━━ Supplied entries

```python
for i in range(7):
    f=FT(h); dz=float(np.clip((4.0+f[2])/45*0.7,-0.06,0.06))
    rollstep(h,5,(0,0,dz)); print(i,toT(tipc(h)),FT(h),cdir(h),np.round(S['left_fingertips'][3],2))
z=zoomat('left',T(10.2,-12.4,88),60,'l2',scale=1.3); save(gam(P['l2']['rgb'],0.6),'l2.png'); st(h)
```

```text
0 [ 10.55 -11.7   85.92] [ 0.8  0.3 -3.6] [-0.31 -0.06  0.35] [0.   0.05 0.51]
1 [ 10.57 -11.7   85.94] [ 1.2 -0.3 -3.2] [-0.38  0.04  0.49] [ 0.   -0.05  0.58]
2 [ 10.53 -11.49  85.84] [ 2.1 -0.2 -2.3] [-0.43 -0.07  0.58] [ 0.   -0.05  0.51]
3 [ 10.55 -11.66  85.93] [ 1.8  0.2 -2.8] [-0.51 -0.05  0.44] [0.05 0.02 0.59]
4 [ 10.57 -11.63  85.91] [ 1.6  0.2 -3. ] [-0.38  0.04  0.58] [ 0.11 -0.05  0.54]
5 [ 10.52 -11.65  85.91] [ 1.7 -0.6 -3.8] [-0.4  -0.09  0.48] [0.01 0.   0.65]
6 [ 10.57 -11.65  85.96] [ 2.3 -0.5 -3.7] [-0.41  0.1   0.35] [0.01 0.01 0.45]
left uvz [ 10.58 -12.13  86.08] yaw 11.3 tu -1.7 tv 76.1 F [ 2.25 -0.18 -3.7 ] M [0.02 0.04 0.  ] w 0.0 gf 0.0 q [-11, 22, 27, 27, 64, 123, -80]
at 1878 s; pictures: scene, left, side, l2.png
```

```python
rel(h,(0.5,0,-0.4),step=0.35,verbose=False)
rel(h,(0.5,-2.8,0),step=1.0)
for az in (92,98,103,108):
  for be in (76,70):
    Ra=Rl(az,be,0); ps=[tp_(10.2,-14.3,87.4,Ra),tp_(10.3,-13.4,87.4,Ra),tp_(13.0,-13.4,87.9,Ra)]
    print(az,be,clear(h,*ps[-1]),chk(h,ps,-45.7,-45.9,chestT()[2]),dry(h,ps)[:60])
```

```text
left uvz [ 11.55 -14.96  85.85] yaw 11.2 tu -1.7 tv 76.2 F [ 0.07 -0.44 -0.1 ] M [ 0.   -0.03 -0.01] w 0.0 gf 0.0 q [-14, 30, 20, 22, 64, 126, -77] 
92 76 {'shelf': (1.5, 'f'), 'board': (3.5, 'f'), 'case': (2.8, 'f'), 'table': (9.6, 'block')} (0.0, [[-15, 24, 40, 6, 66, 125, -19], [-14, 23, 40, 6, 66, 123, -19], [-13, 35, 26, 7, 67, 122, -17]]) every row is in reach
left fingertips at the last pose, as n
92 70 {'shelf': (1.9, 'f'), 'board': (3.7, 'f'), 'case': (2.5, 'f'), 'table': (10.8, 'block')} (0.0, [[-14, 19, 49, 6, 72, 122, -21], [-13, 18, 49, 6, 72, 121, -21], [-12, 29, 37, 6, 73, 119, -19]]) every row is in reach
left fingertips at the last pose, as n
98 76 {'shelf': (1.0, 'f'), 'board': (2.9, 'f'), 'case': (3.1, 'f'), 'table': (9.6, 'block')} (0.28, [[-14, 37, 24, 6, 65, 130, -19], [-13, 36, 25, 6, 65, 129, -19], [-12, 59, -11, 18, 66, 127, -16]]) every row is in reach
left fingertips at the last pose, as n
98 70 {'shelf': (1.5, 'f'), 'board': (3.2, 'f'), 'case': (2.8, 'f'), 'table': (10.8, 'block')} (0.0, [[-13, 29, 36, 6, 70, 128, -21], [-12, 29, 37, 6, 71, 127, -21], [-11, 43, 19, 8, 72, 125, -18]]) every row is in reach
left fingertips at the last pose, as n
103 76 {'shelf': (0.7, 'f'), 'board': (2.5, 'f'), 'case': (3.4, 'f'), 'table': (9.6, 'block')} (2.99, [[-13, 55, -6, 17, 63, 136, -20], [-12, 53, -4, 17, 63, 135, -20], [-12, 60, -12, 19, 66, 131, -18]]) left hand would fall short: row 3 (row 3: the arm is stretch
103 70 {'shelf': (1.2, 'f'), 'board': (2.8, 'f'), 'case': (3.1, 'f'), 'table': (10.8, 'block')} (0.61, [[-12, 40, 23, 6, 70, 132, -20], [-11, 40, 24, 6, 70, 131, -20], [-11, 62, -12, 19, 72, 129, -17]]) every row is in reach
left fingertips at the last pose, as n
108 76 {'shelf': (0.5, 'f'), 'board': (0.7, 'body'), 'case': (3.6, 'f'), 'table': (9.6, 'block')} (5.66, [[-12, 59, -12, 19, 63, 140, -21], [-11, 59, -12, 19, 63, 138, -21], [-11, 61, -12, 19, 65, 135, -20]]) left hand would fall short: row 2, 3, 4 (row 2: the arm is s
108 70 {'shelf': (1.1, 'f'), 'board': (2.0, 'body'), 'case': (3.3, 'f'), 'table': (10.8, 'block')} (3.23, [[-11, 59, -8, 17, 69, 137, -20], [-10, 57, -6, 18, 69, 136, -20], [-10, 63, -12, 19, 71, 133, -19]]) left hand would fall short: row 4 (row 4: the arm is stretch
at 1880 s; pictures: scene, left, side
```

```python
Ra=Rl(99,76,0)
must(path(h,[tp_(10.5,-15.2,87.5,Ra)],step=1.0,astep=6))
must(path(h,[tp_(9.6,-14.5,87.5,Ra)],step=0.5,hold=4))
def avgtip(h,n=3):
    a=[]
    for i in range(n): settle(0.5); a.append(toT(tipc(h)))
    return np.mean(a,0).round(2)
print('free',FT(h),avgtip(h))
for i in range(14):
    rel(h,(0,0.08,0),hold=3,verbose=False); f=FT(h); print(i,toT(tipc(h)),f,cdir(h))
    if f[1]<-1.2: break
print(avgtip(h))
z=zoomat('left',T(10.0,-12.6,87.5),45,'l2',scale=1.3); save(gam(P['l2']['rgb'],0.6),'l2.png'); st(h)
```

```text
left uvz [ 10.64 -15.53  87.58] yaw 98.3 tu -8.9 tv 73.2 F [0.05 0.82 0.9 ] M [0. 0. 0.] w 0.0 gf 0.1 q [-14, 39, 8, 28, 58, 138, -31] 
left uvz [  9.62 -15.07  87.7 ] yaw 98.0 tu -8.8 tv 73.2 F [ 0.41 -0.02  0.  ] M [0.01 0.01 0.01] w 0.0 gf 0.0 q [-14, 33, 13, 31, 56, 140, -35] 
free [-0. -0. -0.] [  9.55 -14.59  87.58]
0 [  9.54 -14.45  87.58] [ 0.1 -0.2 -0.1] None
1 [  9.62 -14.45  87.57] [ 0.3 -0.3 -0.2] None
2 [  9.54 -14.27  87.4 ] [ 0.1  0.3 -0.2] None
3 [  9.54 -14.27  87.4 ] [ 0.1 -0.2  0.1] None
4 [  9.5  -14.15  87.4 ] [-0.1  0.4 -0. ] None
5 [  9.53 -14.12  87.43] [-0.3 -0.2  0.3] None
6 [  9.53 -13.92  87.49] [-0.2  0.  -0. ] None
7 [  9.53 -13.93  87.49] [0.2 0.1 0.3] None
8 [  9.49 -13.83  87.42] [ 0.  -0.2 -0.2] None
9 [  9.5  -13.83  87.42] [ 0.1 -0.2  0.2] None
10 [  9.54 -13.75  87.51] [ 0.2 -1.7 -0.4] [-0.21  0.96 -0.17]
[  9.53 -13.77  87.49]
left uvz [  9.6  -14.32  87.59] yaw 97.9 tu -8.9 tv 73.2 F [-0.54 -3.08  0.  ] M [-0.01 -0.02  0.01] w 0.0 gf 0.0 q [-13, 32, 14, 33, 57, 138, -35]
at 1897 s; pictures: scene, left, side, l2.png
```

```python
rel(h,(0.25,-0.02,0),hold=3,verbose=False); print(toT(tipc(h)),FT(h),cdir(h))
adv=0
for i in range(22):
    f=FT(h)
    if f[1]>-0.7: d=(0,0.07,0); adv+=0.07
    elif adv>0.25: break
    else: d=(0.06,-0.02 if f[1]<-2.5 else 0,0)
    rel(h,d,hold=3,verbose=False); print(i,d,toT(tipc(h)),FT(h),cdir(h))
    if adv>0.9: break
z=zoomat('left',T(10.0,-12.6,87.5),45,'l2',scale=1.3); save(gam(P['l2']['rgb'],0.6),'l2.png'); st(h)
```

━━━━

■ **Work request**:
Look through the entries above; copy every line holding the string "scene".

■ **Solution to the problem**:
at 1878 s; pictures: scene, left, side, l2.png
at 1880 s; pictures: scene, left, side
at 1897 s; pictures: scene, left, side, l2.png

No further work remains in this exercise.